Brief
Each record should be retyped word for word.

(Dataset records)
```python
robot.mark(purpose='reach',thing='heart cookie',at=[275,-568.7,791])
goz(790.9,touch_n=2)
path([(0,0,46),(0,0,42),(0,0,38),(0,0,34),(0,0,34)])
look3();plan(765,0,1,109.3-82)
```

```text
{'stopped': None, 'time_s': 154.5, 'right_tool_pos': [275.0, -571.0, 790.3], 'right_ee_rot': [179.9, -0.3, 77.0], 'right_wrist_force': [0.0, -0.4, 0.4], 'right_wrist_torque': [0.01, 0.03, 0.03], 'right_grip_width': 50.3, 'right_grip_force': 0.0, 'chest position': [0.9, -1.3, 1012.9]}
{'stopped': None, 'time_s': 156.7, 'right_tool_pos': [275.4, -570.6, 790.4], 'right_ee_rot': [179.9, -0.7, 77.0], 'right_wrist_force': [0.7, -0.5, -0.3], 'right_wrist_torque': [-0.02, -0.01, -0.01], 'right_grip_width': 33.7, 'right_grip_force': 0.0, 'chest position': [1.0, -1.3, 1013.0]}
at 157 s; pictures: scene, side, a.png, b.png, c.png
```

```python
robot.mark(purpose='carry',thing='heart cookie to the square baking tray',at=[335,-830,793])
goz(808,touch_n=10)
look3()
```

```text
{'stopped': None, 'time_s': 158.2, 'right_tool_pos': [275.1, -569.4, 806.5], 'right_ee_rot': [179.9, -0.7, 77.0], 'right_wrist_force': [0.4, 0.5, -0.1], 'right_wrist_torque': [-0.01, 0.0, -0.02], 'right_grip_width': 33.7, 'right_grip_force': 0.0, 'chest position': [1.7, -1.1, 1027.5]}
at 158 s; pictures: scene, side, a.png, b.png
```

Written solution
```python
robot.mark(purpose='reach',thing='heart cookie',at=[275,-568.7,791])
goz(790.9,touch_n=2)
path([(0,0,46),(0,0,42),(0,0,38),(0,0,34),(0,0,34)])
look3();plan(765,0,1,109.3-82)
```

```text
{'stopped': None, 'time_s': 154.5, 'right_tool_pos': [275.0, -571.0, 790.3], 'right_ee_rot': [179.9, -0.3, 77.0], 'right_wrist_force': [0.0, -0.4, 0.4], 'right_wrist_torque': [0.01, 0.03, 0.03], 'right_grip_width': 50.3, 'right_grip_force': 0.0, 'chest position': [0.9, -1.3, 1012.9]}
{'stopped': None, 'time_s': 156.7, 'right_tool_pos': [275.4, -570.6, 790.4], 'right_ee_rot': [179.9, -0.7, 77.0], 'right_wrist_force': [0.7, -0.5, -0.3], 'right_wrist_torque': [-0.02, -0.01, -0.01], 'right_grip_width': 33.7, 'right_grip_force': 0.0, 'chest position': [1.0, -1.3, 1013.0]}
at 157 s; pictures: scene, side, a.png, b.png, c.png
```

```python
robot.mark(purpose='carry',thing='heart cookie to the square baking tray',at=[335,-830,793])
goz(808,touch_n=10)
look3()
```

```text
{'stopped': None, 'time_s': 158.2, 'right_tool_pos': [275.1, -569.4, 806.5], 'right_ee_rot': [179.9, -0.7, 77.0], 'right_wrist_force': [0.4, 0.5, -0.1], 'right_wrist_torque': [-0.01, 0.0, -0.02], 'right_grip_width': 33.7, 'right_grip_force': 0.0, 'chest position': [1.7, -1.1, 1027.5]}
at 158 s; pictures: scene, side, a.png, b.png
```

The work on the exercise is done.